Phentolamine is a nonselective alpha-adrenergic antagonist that has been studied for monotherapy. An ophthalmic solution of 1% phentolamine mesylate could decrease pupil diameter and create pinhole effect. The results from a phase 2b study by Pepose et al., using this drug once daily in the evening for 14 days, compared with placebo, showed that patients in the treatment group had at least 1-line improvement in DCNVA at day 15. There was no difference in conjunctival hyperemia between both treatment and placebo groups
[36].
For the combination of a miotic agent with another miotic agent or other agents, the aim is either to gain addition effect between each drug or to reduce the side effects from the miotic agent.
There are several studies evaluating pilocarpine in combination with anti-inflammatory agents or vasoconstrictive agents to minimize adverse events of conjunctival injection or ocular inflammation that may be induced by pilocarpine. An ongoing randomized controlled study has been initiated to compare between monotherapy of miotic agents and the combination of two miotic agents. There were four treatment groups for the comparison in this study: phentolamine and pilocarpine, phentolamine alone, pilocarpine alone and placebo, DCNVA in these treatment groups were compared at baseline and at 6 h
[25].
2.2. Lens Softeners
Loss of lens elasticity is associated with advanced age and presbyopia. This may be related to an increase in disulfide bonds formation in the collagen of aging lens, possibly due to oxidative stress
[37]. Inducing miosis might be an effective mechanism for treatment of presbyopia by creating a pinhole effect but it might not address the etiology of this condition. Lens softening, on the other hand, might be an agent that could make a change at its pathophysiology.
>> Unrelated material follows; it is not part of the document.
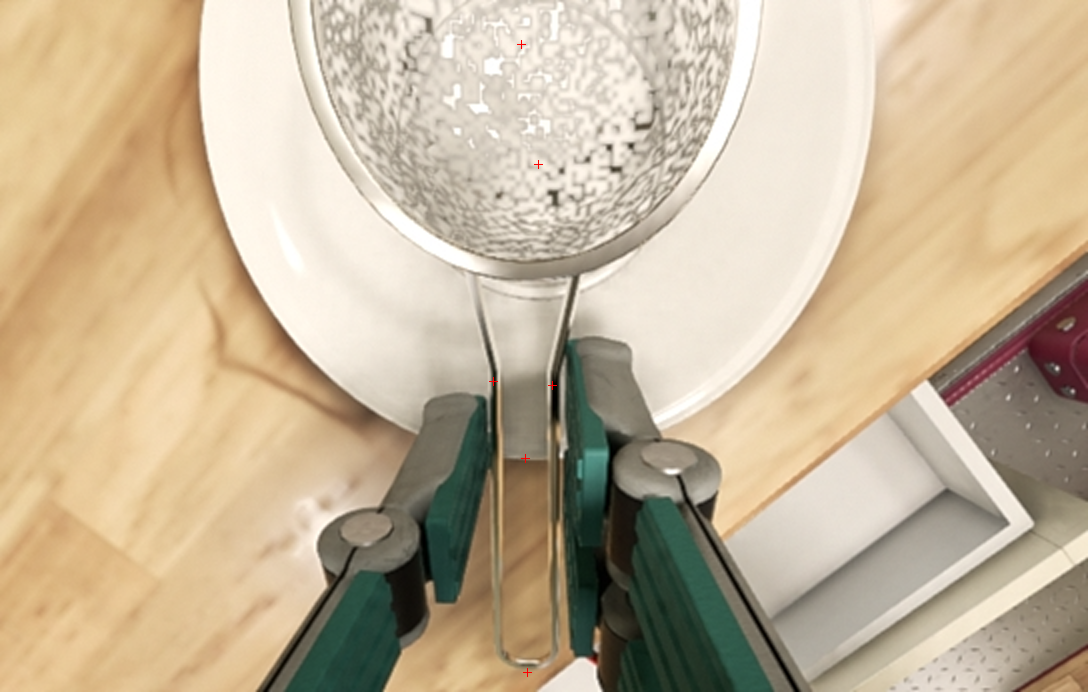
There was in vitro evidence showing that lipoic acid, an antioxidant, could reduce disulfide bonds in the lens protein, and thus increase lens elasticity
[37]. However, lipoic acid alone as an eye drop had limited ocular penetration because of its lipid solubility
[38]. Bonding lipoic acid with choline allows the drug to better penetrate into the aqueous humor
[39].
In a study by Korenfeld et al., 1.5% lipoic acid choline ester ophthalmic solution (UNR844) was compared with placebo for DCNVA and adverse events. The inclusion criteria
of this study were patients with presbyopia aged 45–55 years, monocular DCNVA worse than 20/40 in each eye, best-corrected distance visual acuity of 20/20 or better, and manifested spherical equivalent between −4.00 to +4.00 D. From a total of 75 patients enrolled, they were randomized into the treatment group and the placebo group with 2:1 ratio, resulting in 50 patients in the former and 25 patients in the latter. The mean age of the treatment group and the placebo group was 50.1 ± 3.2 and 51.4 ± 3.0, respectively; 70.67% of patients were Caucasians
[39].
The treatment group were given 1.5% lipoic acid choline ester ophthalmic solution unilaterally in their nondominant eye twice daily on day 1–7, and then given bilaterally twice daily on day 8–91. There was significantly improved in DCNVA from baseline in the treatment group compared with the placebo group over the course of 91 days (0.198 vs. 0.099 LogMAR VA units). Moreover, about a third of the patients with 1.5% lipoic acid had a sustained bilateral improvement of at least 1-line DCNVA at day 301. In terms of adverse events, the most common was eye irritation at 6%. Patients also reported asthenopia, eye pruritus, and foreign body sensation. For ocular safety, there were no clinical changes in non-dilated pupil diameter, ocular comfort, intraocular pressure (IOP), distance vision, or other ocular findings in the treated eyes
[39].
3. Conclusions
With the recent U.S. FDA approval of 1.25% pilocarpine for treatment of presbyopia, this agent is becoming an alternative option for those in the US who may not want to wear spectacles for near tasks. It is possible that this agent may be approved in other countries and more patients may be able to access this agent in the future. This would give an opportunity to investigate on safety and efficacy of this agent in the real world, particularly for long-term use, which is essential.
Pharmacological treatment of presbyopia is, without a doubt, one of the promising fields in research in ophthalmology since all people who are more than 45 years old will have this condition eventually.